The Centers for Disease Control recently released a report that the birth rate in the United States is the lowest in the last 30 years. It is below the replacement rate to sustain the population. Many people from writers in the New York times to conservative talk show hosts have reasons for this. The actual reasons go much deeper than what you may hear in the mainstream media.
Only 12 percent of U.S. private sector workers have access to paid family leave through their employer. For all the talk about the sanctity of life, there is very little social support for mothers. 1 in 4 mothers go back to work 10 days after giving birth. There are ongoing class action suits against companies because of their discrimination, bias and harassment of pregnant mothers in the work place.
Going back to work right after giving birth has enormous health consequences for the mother and baby. Let’s look at just this issue. Afterbirth practices in traditional cultures were very different than in the modern world. Social support was stronger with extended families. Customs for afterbirth were healthier from a natural viewpoint.
In Asian cultures, and many others, mothers were encouraged to stay in bed for the first week or more in order to let the pelvis which opened up in natural childbirth to close.
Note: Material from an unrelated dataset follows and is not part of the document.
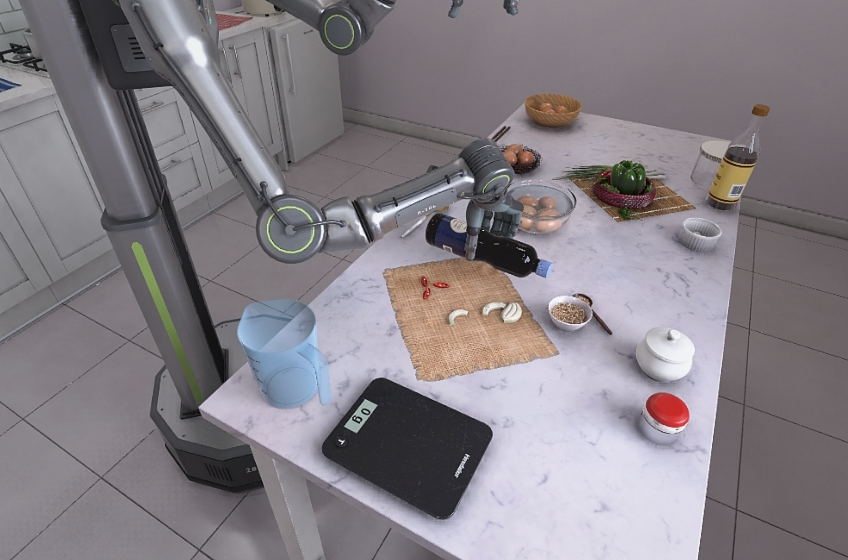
After this, very light standing and physical activity was encouraged for the next weeks and light activity after that. If the pelvis doesn’t close completely, the organs in the lower body collapse over time creating problems with reproductive, digestive, colon and bladder functions.
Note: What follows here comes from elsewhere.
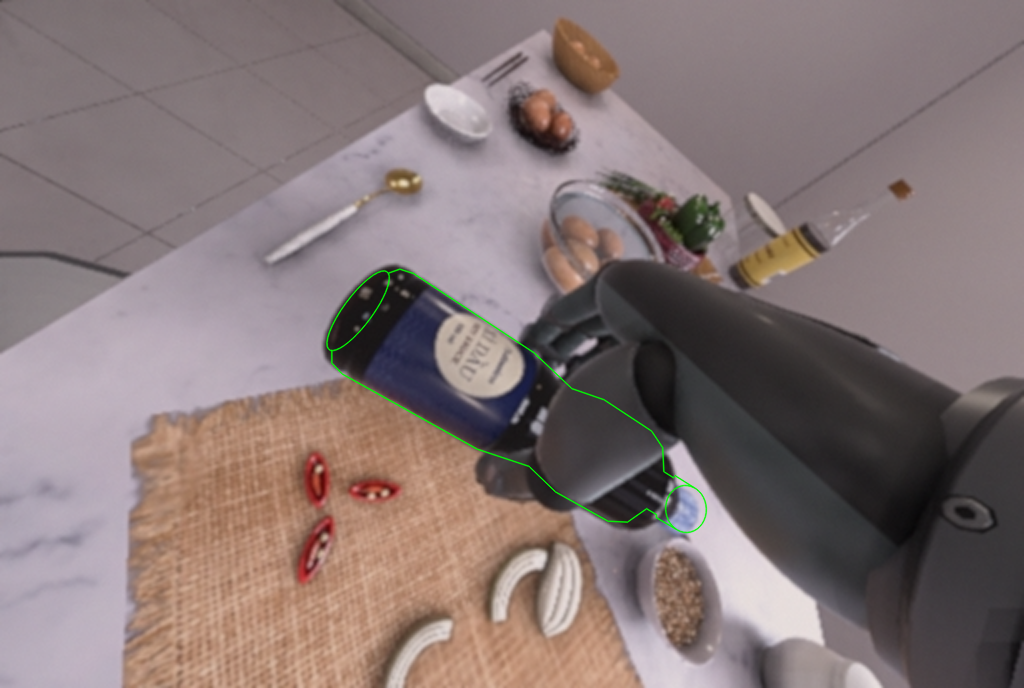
Because of weakened conditions in modern women, many women have to have surgery to give childbirth. From an energetic view, cutting into the lower abdomen weakens the health of the whole body. Steps must be taken to restore a woman’s health when this procedure is done. In Asian studies, the lower abdomen is considered a very strong energy center. If compromised, the health of the whole person declines. Giving birth is a very big event. The body needs to heal.
In addition, the bonding between the mother and child takes time, definitely more than 2 weeks. There are potential psychological consequences of this bond not being fully developed.
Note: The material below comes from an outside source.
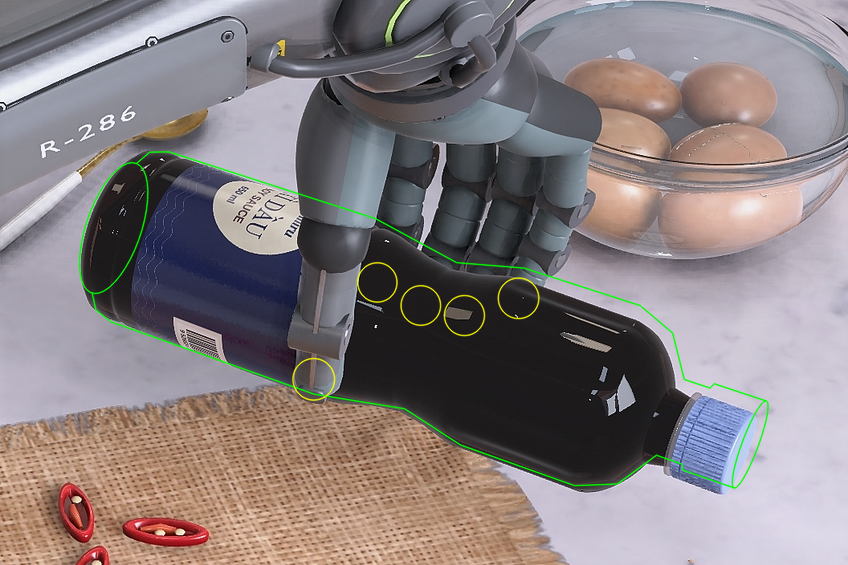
Hardships are imposed on mothers who want to stay home with their newborn. Low income motherhood throws a woman into poverty. High earning women are knocked off the promotion track. In addition to this, men’s wages have been stagnant for decades. Although the unemployment rate is going down, wages are not going up making it harder for mothers to rely on their husbands’ income during early motherhood.
When having children, women because of financial and other needs, are working full time while keeping a household and parenting. This can be exhausting. Complications such as birth defects can occur in someone who is depleted from diet and activities. Infertility can result from artificial means employed to force conception.
Women who cannot afford to have a child are putting off having children until they are older. In America, between a combination of poor diet, excessive dieting and exhaustion from work, many women find themselves depleted during middle age. They become further exhausted after the child is born due to their work schedule and imbalanced after birth practices. Giving birth traditionally was a younger woman’s activity because their vitality is at an optimum level and the mother has enough energy to raise a child. It is clear that we have to change our thinking on this topic to value and support motherhood at any age. This has be changed politically as well as personally.
From a political view point, economic equality has to be created. We need to work to change this with elected officials and get smarter beyond rigid camps of politics to create economic justice. We are all in this together. We rise and fall together. Pressures have to come to bear for treating women who are pregnant with respect and care by all companies and organizations.
From the personal perspective, it is important for women who decide to be mothers to understand how to prepare for childbirth and how to recover correctly after childbirth. Particularly, women have to be careful about restricting their diets by either dieting or going on extreme diets such as raw foods, vegan, and paleo types of eating.
Adequate nourishment and the right kind of activity is important before and after birth. Things to consider in a woman’s daily diet are adequate amounts of calories. Include healthy whole grains and some natural refined carbohydrates and cooked vegetables. Have natural animal proteins daily including: naturally raised meat, poultry, fish, and whole dairy products. Use natural fats such as butter, olive oil and coconut oil. Eat organic fruits, natural sugars, small amounts of juices, natural seasonings such as sea salt and garlic and mild herbal beverages. It is important to limit junk foods and excessive consumption of highly processed foods with chemicals and additives. Avoid dieting and instead eat more home cooked or naturally prepared foods.
Avoid high amounts of aerobic exercise which weakens the metabolism and do moderate but regular exercise. Do stress reducing activities such as breathing and meditation. Think carefully about what kind of work to pursue in order to work smarter.
I feel it is important to try to have children earlier in life as much as possible and create a network of social support to help you. My first two children were born at a time when there was a very strong natural foods macrobiotic community in the Boston area. There was a network of other women and mothers who cooked for our family and helped in other ways after the birth of our children.